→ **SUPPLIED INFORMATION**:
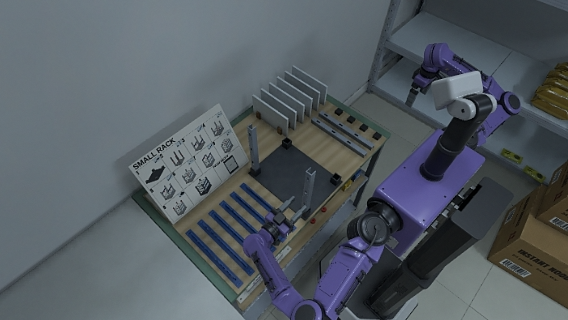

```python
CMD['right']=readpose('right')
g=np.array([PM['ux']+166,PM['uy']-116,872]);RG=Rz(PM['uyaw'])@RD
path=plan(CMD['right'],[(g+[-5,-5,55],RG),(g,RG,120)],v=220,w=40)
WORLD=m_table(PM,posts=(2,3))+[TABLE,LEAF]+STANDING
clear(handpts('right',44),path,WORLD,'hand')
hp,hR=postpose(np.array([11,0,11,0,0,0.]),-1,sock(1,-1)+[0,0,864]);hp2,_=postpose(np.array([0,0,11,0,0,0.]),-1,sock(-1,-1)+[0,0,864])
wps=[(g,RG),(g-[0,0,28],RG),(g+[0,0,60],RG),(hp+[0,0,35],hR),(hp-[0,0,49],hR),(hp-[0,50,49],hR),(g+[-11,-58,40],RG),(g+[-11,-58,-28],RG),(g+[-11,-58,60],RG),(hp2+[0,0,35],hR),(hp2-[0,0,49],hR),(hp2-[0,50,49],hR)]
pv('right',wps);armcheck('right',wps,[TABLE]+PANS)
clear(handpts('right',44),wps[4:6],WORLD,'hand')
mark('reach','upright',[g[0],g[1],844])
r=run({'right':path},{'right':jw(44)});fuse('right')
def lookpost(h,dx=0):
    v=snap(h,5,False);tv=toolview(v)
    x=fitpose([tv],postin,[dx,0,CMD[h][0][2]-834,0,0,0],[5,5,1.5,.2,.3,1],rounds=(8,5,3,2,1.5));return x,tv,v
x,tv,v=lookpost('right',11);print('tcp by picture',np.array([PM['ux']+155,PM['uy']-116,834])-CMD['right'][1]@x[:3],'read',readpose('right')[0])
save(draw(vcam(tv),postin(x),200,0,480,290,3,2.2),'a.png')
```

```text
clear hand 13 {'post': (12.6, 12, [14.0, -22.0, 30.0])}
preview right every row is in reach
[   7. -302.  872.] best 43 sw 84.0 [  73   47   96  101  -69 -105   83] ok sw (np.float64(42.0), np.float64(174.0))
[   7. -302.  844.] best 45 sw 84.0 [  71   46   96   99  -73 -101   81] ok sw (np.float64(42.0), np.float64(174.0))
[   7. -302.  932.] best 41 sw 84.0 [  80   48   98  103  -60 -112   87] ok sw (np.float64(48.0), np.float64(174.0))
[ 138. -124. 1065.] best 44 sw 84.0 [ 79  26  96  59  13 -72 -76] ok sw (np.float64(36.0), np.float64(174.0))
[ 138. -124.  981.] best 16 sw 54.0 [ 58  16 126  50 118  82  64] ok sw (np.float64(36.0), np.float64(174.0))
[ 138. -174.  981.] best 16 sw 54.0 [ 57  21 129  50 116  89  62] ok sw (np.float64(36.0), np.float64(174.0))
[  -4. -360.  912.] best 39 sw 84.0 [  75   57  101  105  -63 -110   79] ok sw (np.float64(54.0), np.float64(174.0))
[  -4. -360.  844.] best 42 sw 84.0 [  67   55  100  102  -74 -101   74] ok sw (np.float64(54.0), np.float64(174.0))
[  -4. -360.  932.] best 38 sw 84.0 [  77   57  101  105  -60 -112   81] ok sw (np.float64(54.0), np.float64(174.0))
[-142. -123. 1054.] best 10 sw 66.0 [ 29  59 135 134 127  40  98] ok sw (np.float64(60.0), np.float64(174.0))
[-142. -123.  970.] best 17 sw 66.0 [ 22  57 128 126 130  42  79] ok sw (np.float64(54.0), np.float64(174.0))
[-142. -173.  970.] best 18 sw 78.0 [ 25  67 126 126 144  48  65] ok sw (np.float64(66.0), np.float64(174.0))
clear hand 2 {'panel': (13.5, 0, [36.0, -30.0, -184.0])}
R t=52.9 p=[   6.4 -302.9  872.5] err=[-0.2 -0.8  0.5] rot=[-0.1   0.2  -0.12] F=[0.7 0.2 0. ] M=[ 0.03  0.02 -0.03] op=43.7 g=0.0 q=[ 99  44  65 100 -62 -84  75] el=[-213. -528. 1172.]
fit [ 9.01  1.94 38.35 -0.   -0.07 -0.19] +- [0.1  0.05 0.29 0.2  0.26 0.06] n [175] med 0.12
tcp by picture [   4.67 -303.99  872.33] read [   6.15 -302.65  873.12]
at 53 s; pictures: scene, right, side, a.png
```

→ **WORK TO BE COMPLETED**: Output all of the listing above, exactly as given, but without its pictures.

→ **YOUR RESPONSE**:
```python
CMD['right']=readpose('right')
g=np.array([PM['ux']+166,PM['uy']-116,872]);RG=Rz(PM['uyaw'])@RD
path=plan(CMD['right'],[(g+[-5,-5,55],RG),(g,RG,120)],v=220,w=40)
WORLD=m_table(PM,posts=(2,3))+[TABLE,LEAF]+STANDING
clear(handpts('right',44),path,WORLD,'hand')
hp,hR=postpose(np.array([11,0,11,0,0,0.]),-1,sock(1,-1)+[0,0,864]);hp2,_=postpose(np.array([0,0,11,0,0,0.]),-1,sock(-1,-1)+[0,0,864])
wps=[(g,RG),(g-[0,0,28],RG),(g+[0,0,60],RG),(hp+[0,0,35],hR),(hp-[0,0,49],hR),(hp-[0,50,49],hR),(g+[-11,-58,40],RG),(g+[-11,-58,-28],RG),(g+[-11,-58,60],RG),(hp2+[0,0,35],hR),(hp2-[0,0,49],hR),(hp2-[0,50,49],hR)]
pv('right',wps);armcheck('right',wps,[TABLE]+PANS)
clear(handpts('right',44),wps[4:6],WORLD,'hand')
mark('reach','upright',[g[0],g[1],844])
r=run({'right':path},{'right':jw(44)});fuse('right')
def lookpost(h,dx=0):
    v=snap(h,5,False);tv=toolview(v)
    x=fitpose([tv],postin,[dx,0,CMD[h][0][2]-834,0,0,0],[5,5,1.5,.2,.3,1],rounds=(8,5,3,2,1.5));return x,tv,v
x,tv,v=lookpost('right',11);print('tcp by picture',np.array([PM['ux']+155,PM['uy']-116,834])-CMD['right'][1]@x[:3],'read',readpose('right')[0])
save(draw(vcam(tv),postin(x),200,0,480,290,3,2.2),'a.png')
```

```text
clear hand 13 {'post': (12.6, 12, [14.0, -22.0, 30.0])}
preview right every row is in reach
[   7. -302.  872.] best 43 sw 84.0 [  73   47   96  101  -69 -105   83] ok sw (np.float64(42.0), np.float64(174.0))
[   7. -302.  844.] best 45 sw 84.0 [  71   46   96   99  -73 -101   81] ok sw (np.float64(42.0), np.float64(174.0))
[   7. -302.  932.] best 41 sw 84.0 [  80   48   98  103  -60 -112   87] ok sw (np.float64(48.0), np.float64(174.0))
[ 138. -124. 1065.] best 44 sw 84.0 [ 79  26  96  59  13 -72 -76] ok sw (np.float64(36.0), np.float64(174.0))
[ 138. -124.  981.] best 16 sw 54.0 [ 58  16 126  50 118  82  64] ok sw (np.float64(36.0), np.float64(174.0))
[ 138. -174.  981.] best 16 sw 54.0 [ 57  21 129  50 116  89  62] ok sw (np.float64(36.0), np.float64(174.0))
[  -4. -360.  912.] best 39 sw 84.0 [  75   57  101  105  -63 -110   79] ok sw (np.float64(54.0), np.float64(174.0))
[  -4. -360.  844.] best 42 sw 84.0 [  67   55  100  102  -74 -101   74] ok sw (np.float64(54.0), np.float64(174.0))
[  -4. -360.  932.] best 38 sw 84.0 [  77   57  101  105  -60 -112   81] ok sw (np.float64(54.0), np.float64(174.0))
[-142. -123. 1054.] best 10 sw 66.0 [ 29  59 135 134 127  40  98] ok sw (np.float64(60.0), np.float64(174.0))
[-142. -123.  970.] best 17 sw 66.0 [ 22  57 128 126 130  42  79] ok sw (np.float64(54.0), np.float64(174.0))
[-142. -173.  970.] best 18 sw 78.0 [ 25  67 126 126 144  48  65] ok sw (np.float64(66.0), np.float64(174.0))
clear hand 2 {'panel': (13.5, 0, [36.0, -30.0, -184.0])}
R t=52.9 p=[   6.4 -302.9  872.5] err=[-0.2 -0.8  0.5] rot=[-0.1   0.2  -0.12] F=[0.7 0.2 0. ] M=[ 0.03  0.02 -0.03] op=43.7 g=0.0 q=[ 99  44  65 100 -62 -84  75] el=[-213. -528. 1172.]
fit [ 9.01  1.94 38.35 -0.   -0.07 -0.19] +- [0.1  0.05 0.29 0.2  0.26 0.06] n [175] med 0.12
tcp by picture [   4.67 -303.99  872.33] read [   6.15 -302.65  873.12]
at 53 s; pictures: scene, right, side, a.png
```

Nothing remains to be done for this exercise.